トゥルトゥクは地元の住民が開放を嘆願するまで、訪問者に閉ざされていました(クレジット:アリエル・ソフィア・バルディ)。
王族の多くの子孫が今もトゥルトゥクを故郷と呼んでいます。私の最後の午後、王朝の最年少の後継者である17歳のシャーナヴァズ・ハッサン・カーンが博物館の敷地を案内してくれました。遺物に囲まれ、筋肉質のTシャツとデニムのカーゴショーツを着たカーンは、現代的な姿を見せました。

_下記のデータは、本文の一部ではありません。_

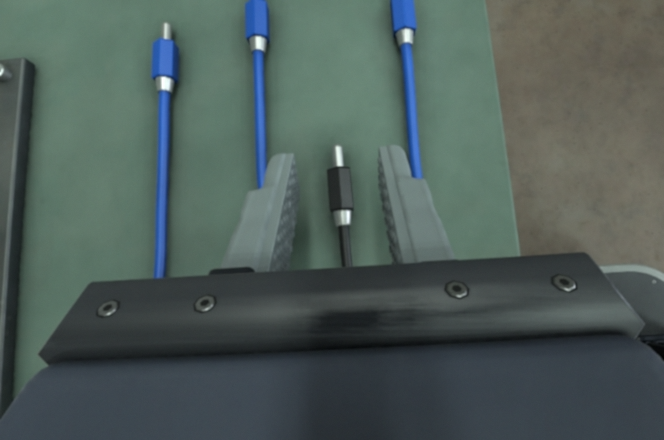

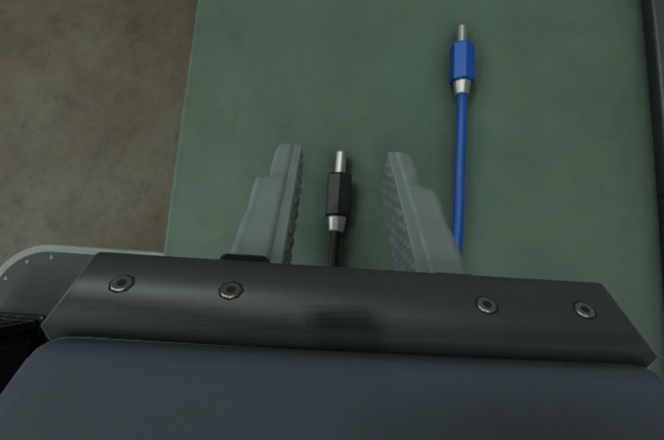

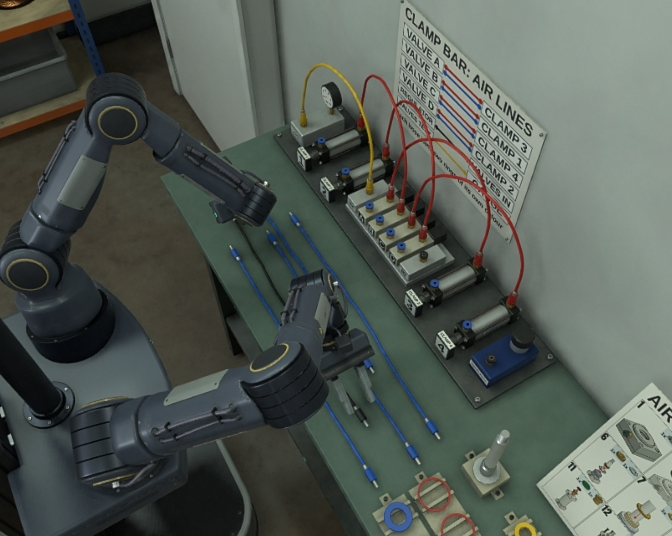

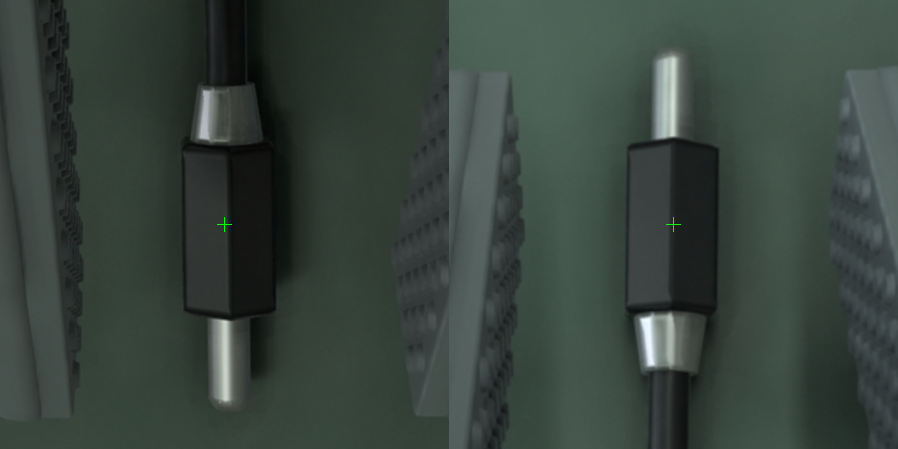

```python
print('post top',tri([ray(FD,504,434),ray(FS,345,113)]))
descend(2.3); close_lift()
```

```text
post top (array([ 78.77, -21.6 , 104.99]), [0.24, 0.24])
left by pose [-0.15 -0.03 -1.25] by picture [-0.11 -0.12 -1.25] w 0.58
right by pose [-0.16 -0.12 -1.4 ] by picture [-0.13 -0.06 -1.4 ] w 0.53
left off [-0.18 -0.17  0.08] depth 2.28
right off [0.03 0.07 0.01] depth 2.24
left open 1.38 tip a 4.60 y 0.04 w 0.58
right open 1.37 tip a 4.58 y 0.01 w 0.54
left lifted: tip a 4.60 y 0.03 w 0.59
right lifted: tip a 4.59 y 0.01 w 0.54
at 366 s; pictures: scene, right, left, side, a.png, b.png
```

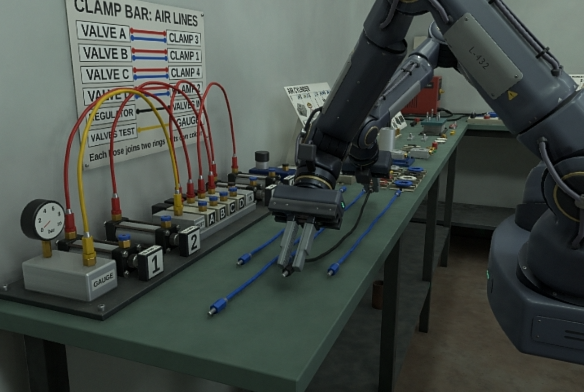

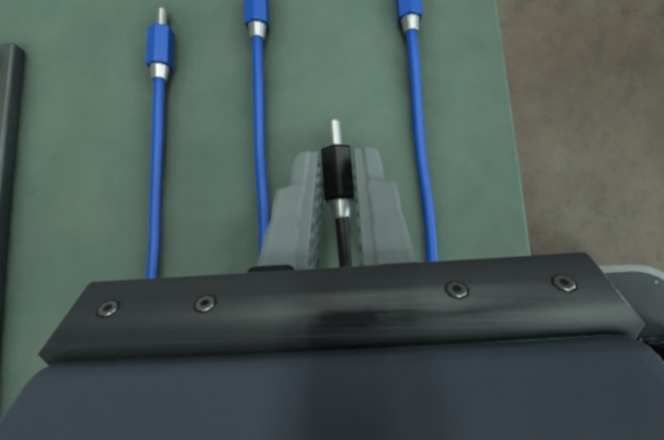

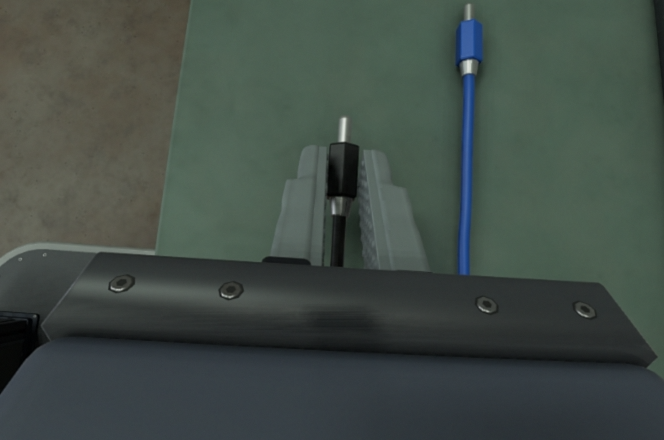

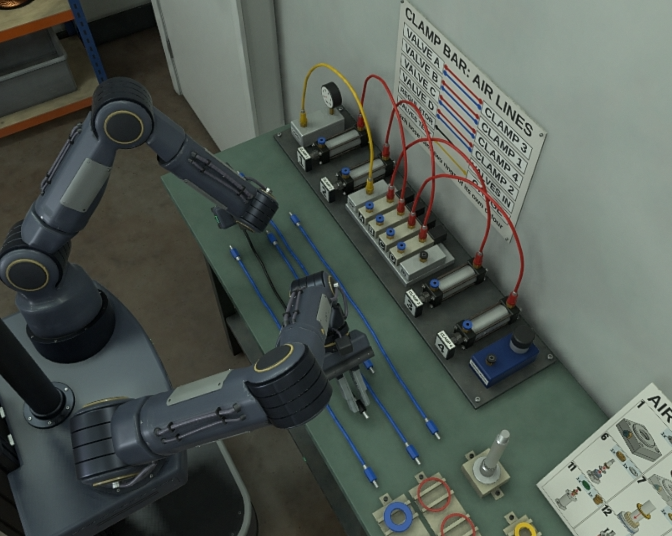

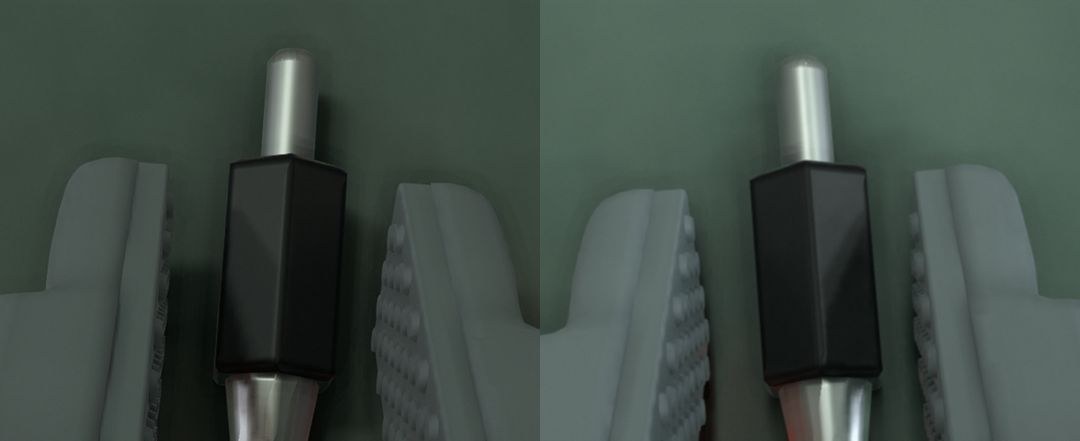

多くの若い村人たちと同様に、彼はトゥルトゥクがインドに加わってから45年後に、さらにグローバルに繋がるようになったことを喜んでいます。「さまざまな国から人々が来ています」とカーンは言いました。以前は村人たちは「旅行しなかったし、新しいものを見ることもありませんでした。」
トゥルトゥクの観光地としての開放は、地元の文化に影響を与えたことでしょう。しかし、仏教地域の中のムスリムの村として、インドという多数のヒンズー教国の中で、トゥルトゥクの混合した血統はすでに国境を超えて広がっていました。